9. “Hell Of A Life” (2010) The most lurching song on My Beautiful Dark Twisted Fantasy, thanks to that serrated bass line. Throw in the “fuck with the lights on” breakdown, that chant-filled bridge and a spare outro of female cooing, and we’re really coming up on Yeezus territory.

10. “Niggas In Paris” (2011) Watch The Throne was the clearest indicator yet of Kanye’s fascination with what the world had now begun calling EDM. This standout track is built on Hit-Boy‘s frenetic, bleep-based beat, and the static-burst breakdown blurs the line between noise and music, a line Kanye became obsessed with in 2013.

11. “Who Gon Stop Me” (2011) This is a pure EDM song that just happens to have a couple guys rhyming over it. West was clearly influenced by acts like Flux Pavilion, who seamlessly integrated soul samples into their computerized churning. Not to mention, this song goes full-on brostep at the halfway point. Kanye was now moving from bedroom bleeping to big-tent electro-blasting.

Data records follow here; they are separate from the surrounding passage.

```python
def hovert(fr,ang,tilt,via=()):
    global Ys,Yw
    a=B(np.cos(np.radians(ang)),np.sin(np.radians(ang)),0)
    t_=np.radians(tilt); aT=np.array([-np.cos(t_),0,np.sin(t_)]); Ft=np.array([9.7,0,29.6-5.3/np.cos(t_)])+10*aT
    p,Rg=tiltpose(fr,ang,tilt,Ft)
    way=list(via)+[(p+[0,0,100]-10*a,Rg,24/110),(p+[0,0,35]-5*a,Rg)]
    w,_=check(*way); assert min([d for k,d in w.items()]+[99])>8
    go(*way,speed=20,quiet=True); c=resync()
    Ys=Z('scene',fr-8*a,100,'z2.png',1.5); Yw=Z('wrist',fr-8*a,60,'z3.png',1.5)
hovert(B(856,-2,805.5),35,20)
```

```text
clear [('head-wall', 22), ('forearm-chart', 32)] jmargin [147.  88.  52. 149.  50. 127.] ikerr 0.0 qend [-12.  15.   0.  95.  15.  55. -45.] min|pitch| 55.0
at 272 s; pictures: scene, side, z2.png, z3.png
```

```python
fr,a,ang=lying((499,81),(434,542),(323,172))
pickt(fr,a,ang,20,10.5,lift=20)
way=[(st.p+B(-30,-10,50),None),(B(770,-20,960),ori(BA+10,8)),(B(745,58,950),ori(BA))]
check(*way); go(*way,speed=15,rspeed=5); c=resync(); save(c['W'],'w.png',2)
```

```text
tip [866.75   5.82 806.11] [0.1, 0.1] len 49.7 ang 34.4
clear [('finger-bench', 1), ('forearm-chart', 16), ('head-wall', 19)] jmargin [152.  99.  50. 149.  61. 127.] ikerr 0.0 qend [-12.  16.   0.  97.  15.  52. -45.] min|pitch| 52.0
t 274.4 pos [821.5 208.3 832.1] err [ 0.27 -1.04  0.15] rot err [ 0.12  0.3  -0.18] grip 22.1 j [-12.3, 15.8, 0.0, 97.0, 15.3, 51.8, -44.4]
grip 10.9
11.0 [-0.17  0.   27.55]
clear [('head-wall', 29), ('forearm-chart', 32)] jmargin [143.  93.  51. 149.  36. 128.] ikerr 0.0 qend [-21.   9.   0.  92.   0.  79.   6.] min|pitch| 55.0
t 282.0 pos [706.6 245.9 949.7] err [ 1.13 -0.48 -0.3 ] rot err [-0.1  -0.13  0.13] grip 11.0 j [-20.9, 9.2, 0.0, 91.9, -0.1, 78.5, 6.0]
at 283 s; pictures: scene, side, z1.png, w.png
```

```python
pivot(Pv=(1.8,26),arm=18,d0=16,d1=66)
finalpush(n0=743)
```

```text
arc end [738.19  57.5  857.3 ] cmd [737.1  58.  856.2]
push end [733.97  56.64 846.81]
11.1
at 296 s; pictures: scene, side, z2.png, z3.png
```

12. “Clique” (2012) Hit-Boy’s aqueous beat, with its haunted Gothic nightclub breakdown, basically serves as the prequel to those same elements in “New Slaves.”

13. “Mercy” (2012) Cruel Summer‘s “Mercy” was the first real taste we got of West’s newfound fascination with dancehall and transforming foreign/indecipherable chants into demonic specters. This was his most menacing release yet, and he’d further tap into that dark side on Yeezus, combining sinister minimalism with confrontational beats, to thrilling effect.